What Exactly Is McCarthyism?

(InformingNews.com) – The Cold War was a serious event that took place in the world between the end of World War II and 1990. Espionage was a vital way for both sides to get information regarding the opposition. Unfortunately, some extreme views and actions would result from the war as well; one of these was known as McCarthyism.

McCarthyism and What it Entailed

McCarthyism was first used as the title of a political cartoon published in the Washington Post March of 1950. The cartoon portrayed four leading Republicans attempting to push an elephant on top of a swaying stack of 10 tar buckets.

The illustrator, Herbert Block, labeled the top Republican “McCarthyism.” The term quickly became a way to describe the actions of Joseph R. McCarthy, who served as a Republican Senator for the state of Wisconsin between 1947 and 1957.

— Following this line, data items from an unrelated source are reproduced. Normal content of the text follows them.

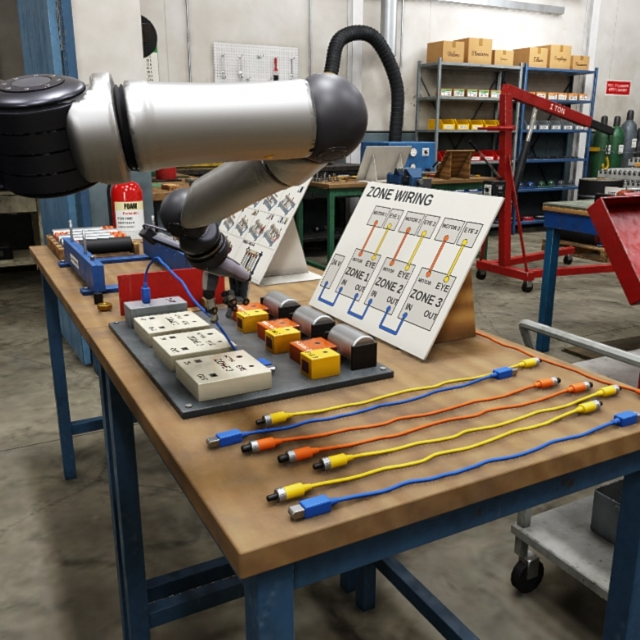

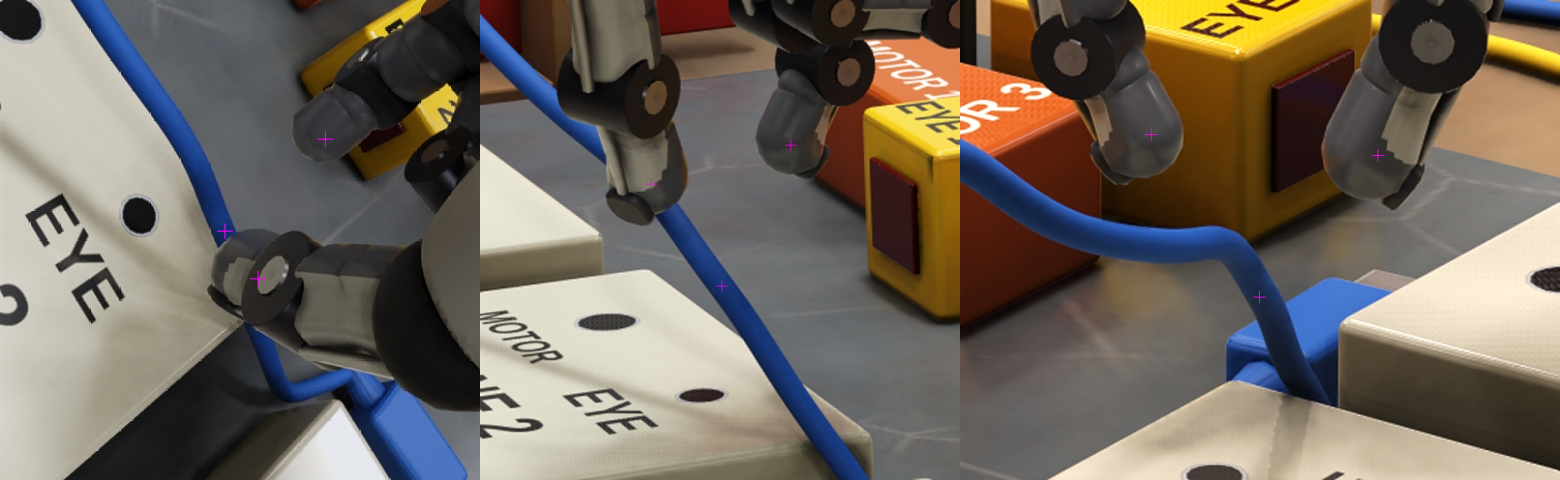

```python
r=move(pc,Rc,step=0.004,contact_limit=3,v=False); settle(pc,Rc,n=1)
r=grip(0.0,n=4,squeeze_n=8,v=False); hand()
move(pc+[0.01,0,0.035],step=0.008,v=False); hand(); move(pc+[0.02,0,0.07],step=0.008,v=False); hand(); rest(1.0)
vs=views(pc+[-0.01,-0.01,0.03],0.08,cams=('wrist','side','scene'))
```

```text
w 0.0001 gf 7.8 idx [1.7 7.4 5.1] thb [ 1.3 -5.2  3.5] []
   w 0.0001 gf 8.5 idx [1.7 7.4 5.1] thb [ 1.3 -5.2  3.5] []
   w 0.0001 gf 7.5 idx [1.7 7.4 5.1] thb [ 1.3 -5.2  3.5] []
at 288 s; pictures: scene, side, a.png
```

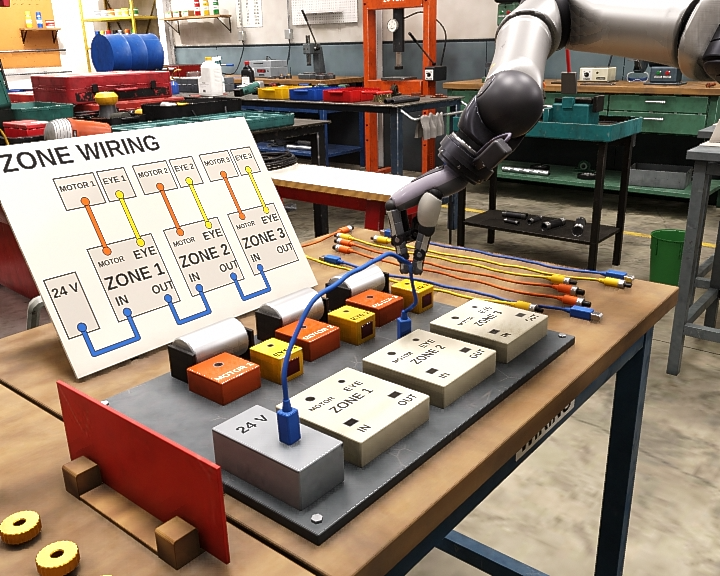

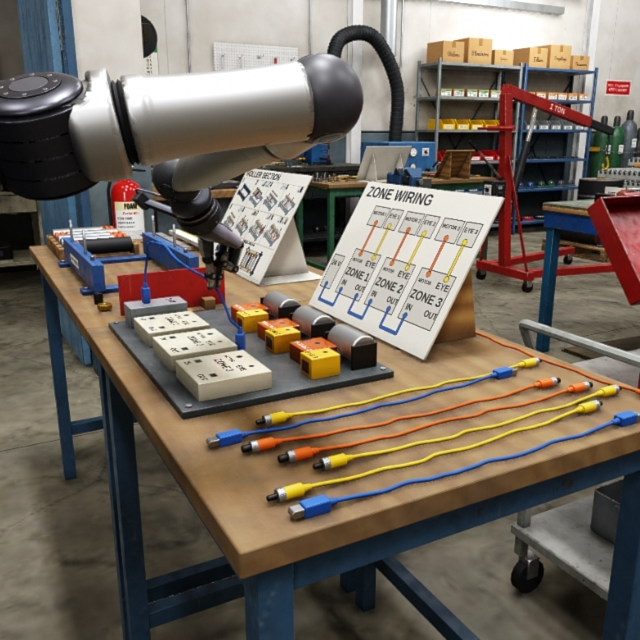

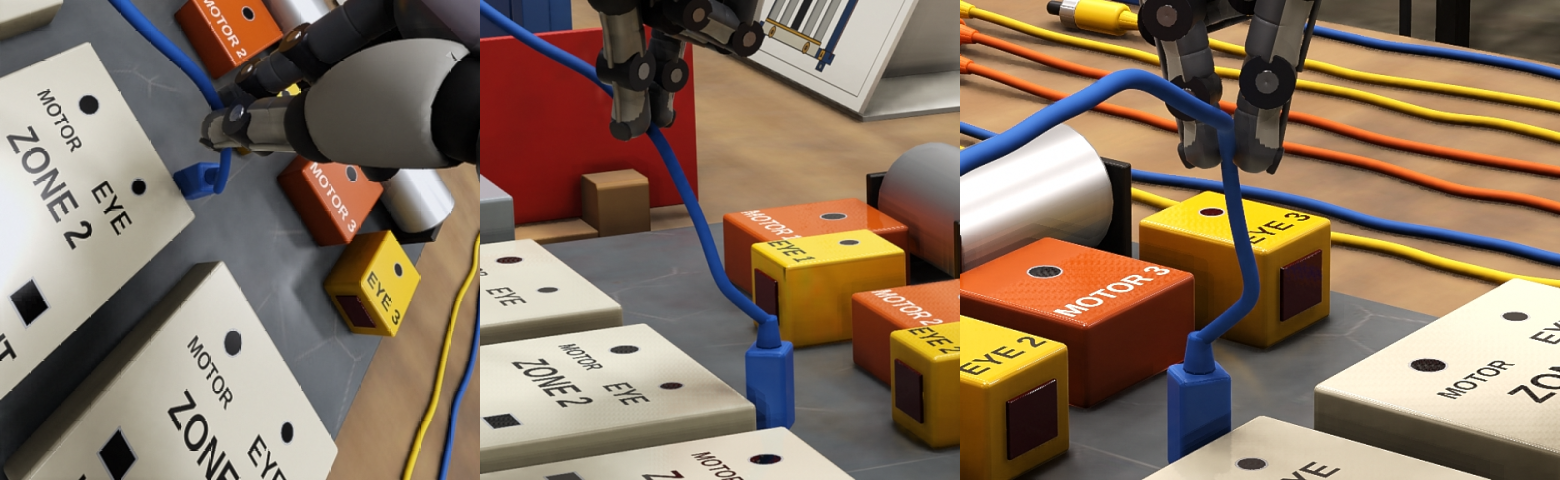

Senator McCarthy would publicly accuse government employees of political disloyalty or seditious activities. He also used disagreeable investigation techniques to prosecute those he accused.


McCarthyism would hold sway between 1950 and 1954; the US government was especially suspicious during this time period as it was actively fighting against the spread of Communism, namely the Communist Party of the United States of America (CPUSA). Much of Congress believed that CPUSA was secretly conspiring against the US government as proven by the Subversive Activities Control Act of 1950.

Tip of the Spear

Despite many intellectuals believing that McCarthyism was a product of the Red Scare, Palmer Raids and the Smith Act of 1940, the term mirrored the actions of Senator McCarthy. With his position as chair of the Permanent Subcommittee on Investigations and Senate Committee on Government Operations, McCarthy was the lead on investigations of CPUSA and sympathizers. Originally, his actions targeted government employees, but it would soon impact average everyday Americans as well.

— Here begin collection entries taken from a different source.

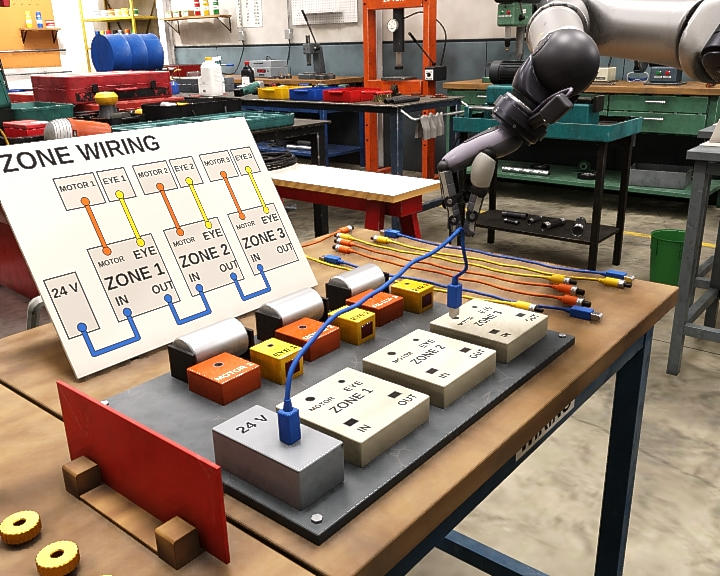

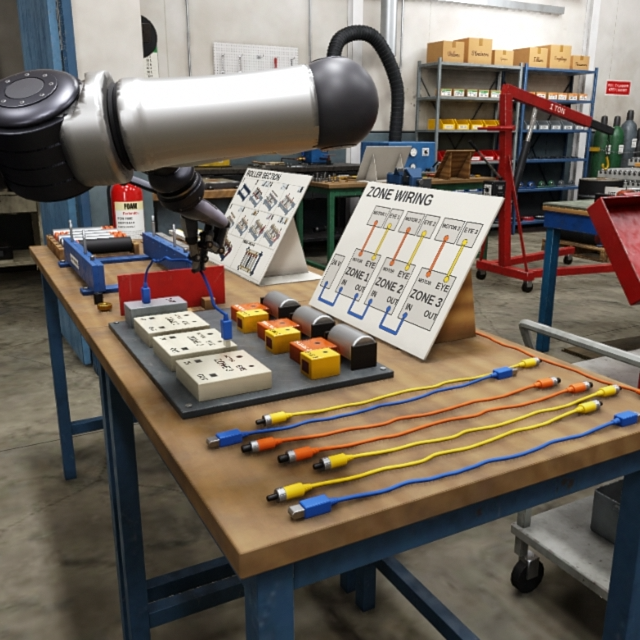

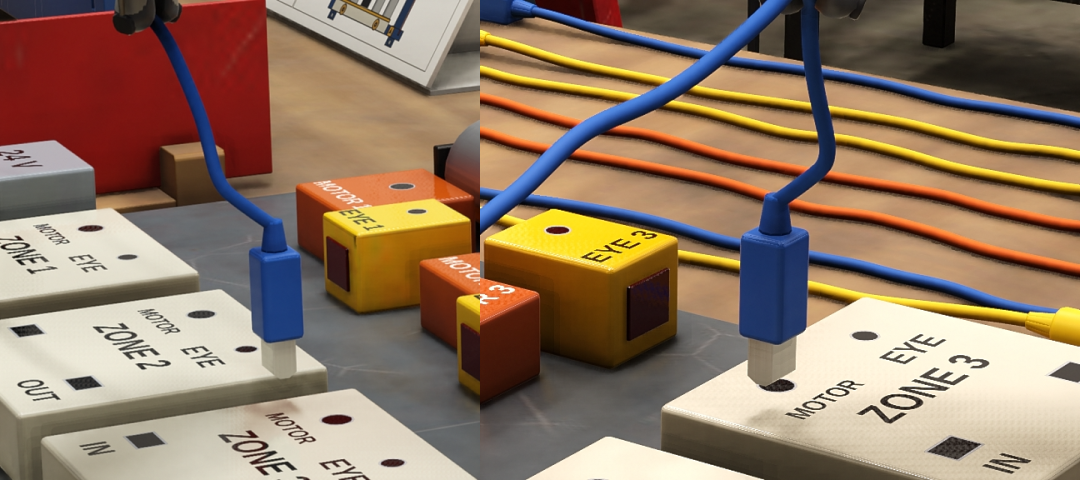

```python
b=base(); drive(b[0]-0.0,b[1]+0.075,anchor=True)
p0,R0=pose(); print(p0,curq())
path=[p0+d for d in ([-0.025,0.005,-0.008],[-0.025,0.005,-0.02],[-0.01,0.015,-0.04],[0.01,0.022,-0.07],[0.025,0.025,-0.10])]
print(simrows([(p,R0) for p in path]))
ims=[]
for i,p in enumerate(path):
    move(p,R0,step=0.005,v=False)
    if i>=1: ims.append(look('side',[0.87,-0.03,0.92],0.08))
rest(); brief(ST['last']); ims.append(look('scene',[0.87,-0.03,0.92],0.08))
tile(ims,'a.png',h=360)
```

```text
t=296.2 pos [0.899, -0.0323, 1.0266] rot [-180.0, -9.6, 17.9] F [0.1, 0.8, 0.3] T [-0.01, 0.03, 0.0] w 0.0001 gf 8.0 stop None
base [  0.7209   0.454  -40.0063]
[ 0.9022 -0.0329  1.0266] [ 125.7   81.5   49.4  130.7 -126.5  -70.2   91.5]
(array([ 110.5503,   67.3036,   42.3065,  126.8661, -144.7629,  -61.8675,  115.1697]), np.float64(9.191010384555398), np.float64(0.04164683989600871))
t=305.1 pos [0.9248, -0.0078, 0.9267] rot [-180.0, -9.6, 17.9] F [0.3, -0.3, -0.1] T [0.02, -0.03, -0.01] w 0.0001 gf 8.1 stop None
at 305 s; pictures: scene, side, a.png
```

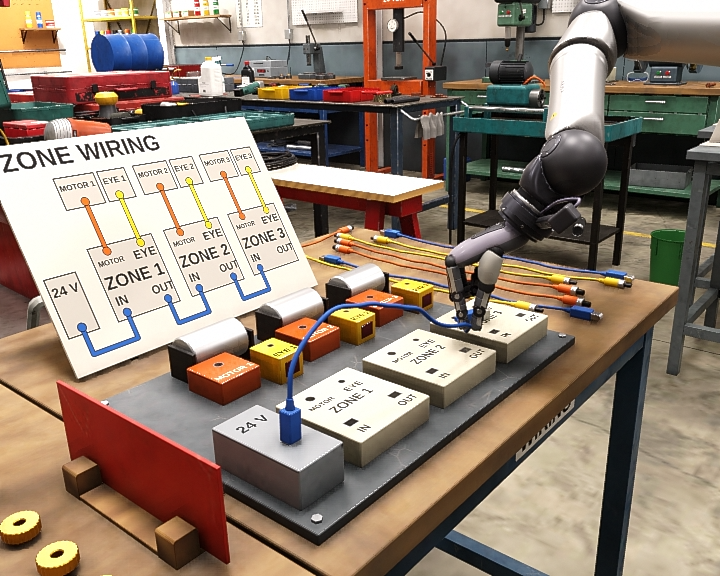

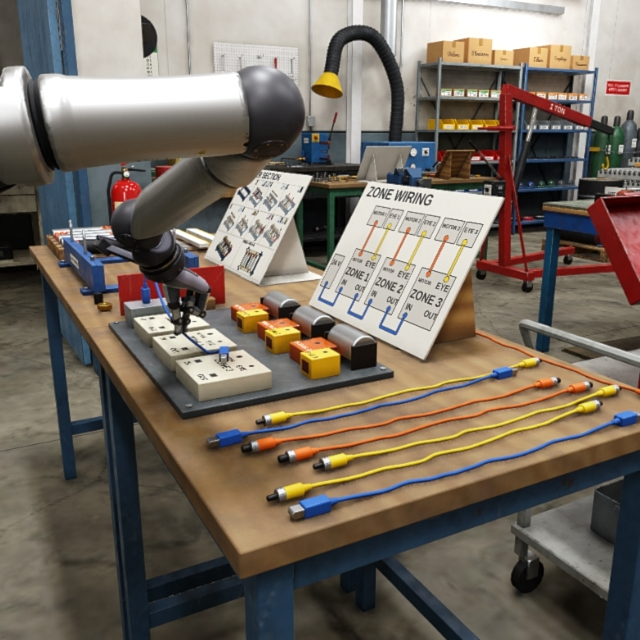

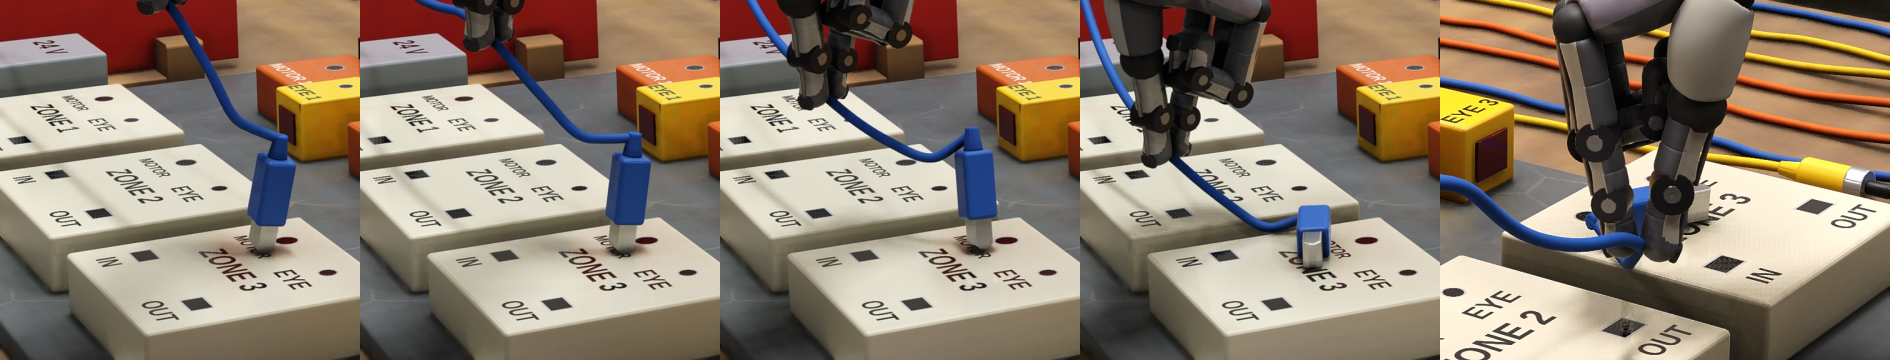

People who opposed these investigations, also known as Anti-McCarthyites, later referred to the investigations as “witch-hunts.” During McCarthy’s decade-long service, he and his team made crazy accusations, often publicly. The senator had no desire to produce evidence and often made accusations without it.

These actions would eventually catch up to McCarthy and end his political career.

The End of McCarthyism

In a Supreme Court case, Yates v. United States, the court’s decision put an end to the Smith Act prosecutions by making the government prove defendants were guilty of the crimes they had been accused of. Of course, with McCarthy’s disregard for concrete evidence, this decision quickly put an end to the witch-hunts and McCarthyism. McCarthyism still has a presence in modern-day America. In fact, it’s used to describe any government actions that disrupt civil liberties and rights in the name of national security.

If someone doesn’t conform to popular political beliefs, they face government harassment and possibly being blacklisted, much like the “cancel culture” of modern-day America.